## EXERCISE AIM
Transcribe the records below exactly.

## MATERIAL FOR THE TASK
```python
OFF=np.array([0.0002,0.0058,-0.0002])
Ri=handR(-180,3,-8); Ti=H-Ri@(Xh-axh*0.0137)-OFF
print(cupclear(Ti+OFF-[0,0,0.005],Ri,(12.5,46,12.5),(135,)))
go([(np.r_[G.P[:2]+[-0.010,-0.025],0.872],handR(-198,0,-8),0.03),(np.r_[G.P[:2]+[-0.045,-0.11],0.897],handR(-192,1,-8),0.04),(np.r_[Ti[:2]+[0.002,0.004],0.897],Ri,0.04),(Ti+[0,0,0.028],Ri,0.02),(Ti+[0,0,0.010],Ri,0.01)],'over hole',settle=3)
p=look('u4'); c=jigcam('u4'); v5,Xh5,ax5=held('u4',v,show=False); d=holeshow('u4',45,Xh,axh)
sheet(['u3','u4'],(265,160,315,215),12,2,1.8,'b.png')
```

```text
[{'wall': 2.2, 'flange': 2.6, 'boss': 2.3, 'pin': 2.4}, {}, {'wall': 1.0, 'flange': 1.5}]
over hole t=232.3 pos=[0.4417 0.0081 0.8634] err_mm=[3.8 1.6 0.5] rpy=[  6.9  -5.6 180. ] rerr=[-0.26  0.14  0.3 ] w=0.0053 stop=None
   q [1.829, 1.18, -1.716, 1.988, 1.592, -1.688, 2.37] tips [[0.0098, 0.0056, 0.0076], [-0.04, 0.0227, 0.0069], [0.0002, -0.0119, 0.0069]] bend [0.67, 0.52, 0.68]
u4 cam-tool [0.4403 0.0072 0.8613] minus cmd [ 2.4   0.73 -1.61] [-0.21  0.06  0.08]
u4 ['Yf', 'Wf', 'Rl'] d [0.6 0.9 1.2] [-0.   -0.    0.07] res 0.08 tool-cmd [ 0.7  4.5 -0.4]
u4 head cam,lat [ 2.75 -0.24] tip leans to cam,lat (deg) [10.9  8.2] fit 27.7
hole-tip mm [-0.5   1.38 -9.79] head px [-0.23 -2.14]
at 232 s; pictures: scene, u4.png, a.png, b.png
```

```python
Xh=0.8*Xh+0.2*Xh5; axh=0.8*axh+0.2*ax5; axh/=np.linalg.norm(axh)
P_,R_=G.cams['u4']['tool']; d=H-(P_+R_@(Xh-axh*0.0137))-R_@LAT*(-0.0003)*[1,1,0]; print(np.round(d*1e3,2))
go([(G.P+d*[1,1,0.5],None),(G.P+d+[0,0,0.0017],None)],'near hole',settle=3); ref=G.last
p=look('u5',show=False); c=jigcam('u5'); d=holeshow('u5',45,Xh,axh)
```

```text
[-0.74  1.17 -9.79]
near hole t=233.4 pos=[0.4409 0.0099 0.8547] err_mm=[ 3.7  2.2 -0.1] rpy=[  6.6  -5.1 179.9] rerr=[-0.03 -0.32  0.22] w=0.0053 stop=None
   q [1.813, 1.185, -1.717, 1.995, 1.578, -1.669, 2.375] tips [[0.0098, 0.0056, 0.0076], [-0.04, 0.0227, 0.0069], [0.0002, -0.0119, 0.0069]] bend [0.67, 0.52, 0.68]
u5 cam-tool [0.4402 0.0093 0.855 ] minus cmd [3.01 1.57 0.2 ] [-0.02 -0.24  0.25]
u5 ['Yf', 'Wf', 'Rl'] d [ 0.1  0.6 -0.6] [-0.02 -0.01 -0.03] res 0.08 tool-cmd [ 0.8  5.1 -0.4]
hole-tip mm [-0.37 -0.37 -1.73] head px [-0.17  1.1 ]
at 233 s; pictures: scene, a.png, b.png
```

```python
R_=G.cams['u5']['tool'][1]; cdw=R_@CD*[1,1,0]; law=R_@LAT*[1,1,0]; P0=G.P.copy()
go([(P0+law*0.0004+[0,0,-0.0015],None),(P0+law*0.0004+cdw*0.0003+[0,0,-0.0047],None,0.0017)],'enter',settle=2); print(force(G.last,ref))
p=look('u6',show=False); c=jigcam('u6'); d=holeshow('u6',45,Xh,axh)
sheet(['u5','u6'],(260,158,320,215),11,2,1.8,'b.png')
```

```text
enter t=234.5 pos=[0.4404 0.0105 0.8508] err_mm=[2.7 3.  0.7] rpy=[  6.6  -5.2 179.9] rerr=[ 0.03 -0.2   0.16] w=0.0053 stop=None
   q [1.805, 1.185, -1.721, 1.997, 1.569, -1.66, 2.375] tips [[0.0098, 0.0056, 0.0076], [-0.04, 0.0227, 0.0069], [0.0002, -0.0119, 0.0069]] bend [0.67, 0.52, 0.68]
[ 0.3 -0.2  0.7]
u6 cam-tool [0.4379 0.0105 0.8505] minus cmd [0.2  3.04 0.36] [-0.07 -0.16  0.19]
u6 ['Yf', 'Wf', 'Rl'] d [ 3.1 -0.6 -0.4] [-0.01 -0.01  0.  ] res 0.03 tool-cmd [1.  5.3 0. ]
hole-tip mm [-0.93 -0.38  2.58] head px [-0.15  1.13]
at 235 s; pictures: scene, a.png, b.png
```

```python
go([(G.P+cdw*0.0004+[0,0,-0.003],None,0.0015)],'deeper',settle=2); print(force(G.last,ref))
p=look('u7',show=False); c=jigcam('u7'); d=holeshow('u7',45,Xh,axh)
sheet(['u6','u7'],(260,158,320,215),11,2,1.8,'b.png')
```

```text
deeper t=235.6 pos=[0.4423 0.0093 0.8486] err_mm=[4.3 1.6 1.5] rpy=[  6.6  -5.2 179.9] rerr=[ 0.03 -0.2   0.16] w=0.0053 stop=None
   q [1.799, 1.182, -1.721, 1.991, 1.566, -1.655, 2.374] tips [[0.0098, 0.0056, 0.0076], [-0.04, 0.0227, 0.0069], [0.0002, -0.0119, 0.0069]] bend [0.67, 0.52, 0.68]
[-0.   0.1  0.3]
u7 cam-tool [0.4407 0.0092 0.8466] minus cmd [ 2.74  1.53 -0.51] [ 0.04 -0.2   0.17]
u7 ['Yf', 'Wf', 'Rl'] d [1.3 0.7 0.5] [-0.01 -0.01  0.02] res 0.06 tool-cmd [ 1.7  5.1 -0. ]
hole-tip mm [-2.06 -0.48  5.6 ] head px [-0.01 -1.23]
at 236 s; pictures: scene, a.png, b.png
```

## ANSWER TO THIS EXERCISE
```python
OFF=np.array([0.0002,0.0058,-0.0002])
Ri=handR(-180,3,-8); Ti=H-Ri@(Xh-axh*0.0137)-OFF
print(cupclear(Ti+OFF-[0,0,0.005],Ri,(12.5,46,12.5),(135,)))
go([(np.r_[G.P[:2]+[-0.010,-0.025],0.872],handR(-198,0,-8),0.03),(np.r_[G.P[:2]+[-0.045,-0.11],0.897],handR(-192,1,-8),0.04),(np.r_[Ti[:2]+[0.002,0.004],0.897],Ri,0.04),(Ti+[0,0,0.028],Ri,0.02),(Ti+[0,0,0.010],Ri,0.01)],'over hole',settle=3)
p=look('u4'); c=jigcam('u4'); v5,Xh5,ax5=held('u4',v,show=False); d=holeshow('u4',45,Xh,axh)
sheet(['u3','u4'],(265,160,315,215),12,2,1.8,'b.png')
```

```text
[{'wall': 2.2, 'flange': 2.6, 'boss': 2.3, 'pin': 2.4}, {}, {'wall': 1.0, 'flange': 1.5}]
over hole t=232.3 pos=[0.4417 0.0081 0.8634] err_mm=[3.8 1.6 0.5] rpy=[  6.9  -5.6 180. ] rerr=[-0.26  0.14  0.3 ] w=0.0053 stop=None
   q [1.829, 1.18, -1.716, 1.988, 1.592, -1.688, 2.37] tips [[0.0098, 0.0056, 0.0076], [-0.04, 0.0227, 0.0069], [0.0002, -0.0119, 0.0069]] bend [0.67, 0.52, 0.68]
u4 cam-tool [0.4403 0.0072 0.8613] minus cmd [ 2.4   0.73 -1.61] [-0.21  0.06  0.08]
u4 ['Yf', 'Wf', 'Rl'] d [0.6 0.9 1.2] [-0.   -0.    0.07] res 0.08 tool-cmd [ 0.7  4.5 -0.4]
u4 head cam,lat [ 2.75 -0.24] tip leans to cam,lat (deg) [10.9  8.2] fit 27.7
hole-tip mm [-0.5   1.38 -9.79] head px [-0.23 -2.14]
at 232 s; pictures: scene, u4.png, a.png, b.png
```

```python
Xh=0.8*Xh+0.2*Xh5; axh=0.8*axh+0.2*ax5; axh/=np.linalg.norm(axh)
P_,R_=G.cams['u4']['tool']; d=H-(P_+R_@(Xh-axh*0.0137))-R_@LAT*(-0.0003)*[1,1,0]; print(np.round(d*1e3,2))
go([(G.P+d*[1,1,0.5],None),(G.P+d+[0,0,0.0017],None)],'near hole',settle=3); ref=G.last
p=look('u5',show=False); c=jigcam('u5'); d=holeshow('u5',45,Xh,axh)
```

```text
[-0.74  1.17 -9.79]
near hole t=233.4 pos=[0.4409 0.0099 0.8547] err_mm=[ 3.7  2.2 -0.1] rpy=[  6.6  -5.1 179.9] rerr=[-0.03 -0.32  0.22] w=0.0053 stop=None
   q [1.813, 1.185, -1.717, 1.995, 1.578, -1.669, 2.375] tips [[0.0098, 0.0056, 0.0076], [-0.04, 0.0227, 0.0069], [0.0002, -0.0119, 0.0069]] bend [0.67, 0.52, 0.68]
u5 cam-tool [0.4402 0.0093 0.855 ] minus cmd [3.01 1.57 0.2 ] [-0.02 -0.24  0.25]
u5 ['Yf', 'Wf', 'Rl'] d [ 0.1  0.6 -0.6] [-0.02 -0.01 -0.03] res 0.08 tool-cmd [ 0.8  5.1 -0.4]
hole-tip mm [-0.37 -0.37 -1.73] head px [-0.17  1.1 ]
at 233 s; pictures: scene, a.png, b.png
```

```python
R_=G.cams['u5']['tool'][1]; cdw=R_@CD*[1,1,0]; law=R_@LAT*[1,1,0]; P0=G.P.copy()
go([(P0+law*0.0004+[0,0,-0.0015],None),(P0+law*0.0004+cdw*0.0003+[0,0,-0.0047],None,0.0017)],'enter',settle=2); print(force(G.last,ref))
p=look('u6',show=False); c=jigcam('u6'); d=holeshow('u6',45,Xh,axh)
sheet(['u5','u6'],(260,158,320,215),11,2,1.8,'b.png')
```

```text
enter t=234.5 pos=[0.4404 0.0105 0.8508] err_mm=[2.7 3.  0.7] rpy=[  6.6  -5.2 179.9] rerr=[ 0.03 -0.2   0.16] w=0.0053 stop=None
   q [1.805, 1.185, -1.721, 1.997, 1.569, -1.66, 2.375] tips [[0.0098, 0.0056, 0.0076], [-0.04, 0.0227, 0.0069], [0.0002, -0.0119, 0.0069]] bend [0.67, 0.52, 0.68]
[ 0.3 -0.2  0.7]
u6 cam-tool [0.4379 0.0105 0.8505] minus cmd [0.2  3.04 0.36] [-0.07 -0.16  0.19]
u6 ['Yf', 'Wf', 'Rl'] d [ 3.1 -0.6 -0.4] [-0.01 -0.01  0.  ] res 0.03 tool-cmd [1.  5.3 0. ]
hole-tip mm [-0.93 -0.38  2.58] head px [-0.15  1.13]
at 235 s; pictures: scene, a.png, b.png
```

```python
go([(G.P+cdw*0.0004+[0,0,-0.003],None,0.0015)],'deeper',settle=2); print(force(G.last,ref))
p=look('u7',show=False); c=jigcam('u7'); d=holeshow('u7',45,Xh,axh)
sheet(['u6','u7'],(260,158,320,215),11,2,1.8,'b.png')
```

```text
deeper t=235.6 pos=[0.4423 0.0093 0.8486] err_mm=[4.3 1.6 1.5] rpy=[  6.6  -5.2 179.9] rerr=[ 0.03 -0.2   0.16] w=0.0053 stop=None
   q [1.799, 1.182, -1.721, 1.991, 1.566, -1.655, 2.374] tips [[0.0098, 0.0056, 0.0076], [-0.04, 0.0227, 0.0069], [0.0002, -0.0119, 0.0069]] bend [0.67, 0.52, 0.68]
[-0.   0.1  0.3]
u7 cam-tool [0.4407 0.0092 0.8466] minus cmd [ 2.74  1.53 -0.51] [ 0.04 -0.2   0.17]
u7 ['Yf', 'Wf', 'Rl'] d [1.3 0.7 0.5] [-0.01 -0.01  0.02] res 0.06 tool-cmd [ 1.7  5.1 -0. ]
hole-tip mm [-2.06 -0.48  5.6 ] head px [-0.01 -1.23]
at 236 s; pictures: scene, a.png, b.png
```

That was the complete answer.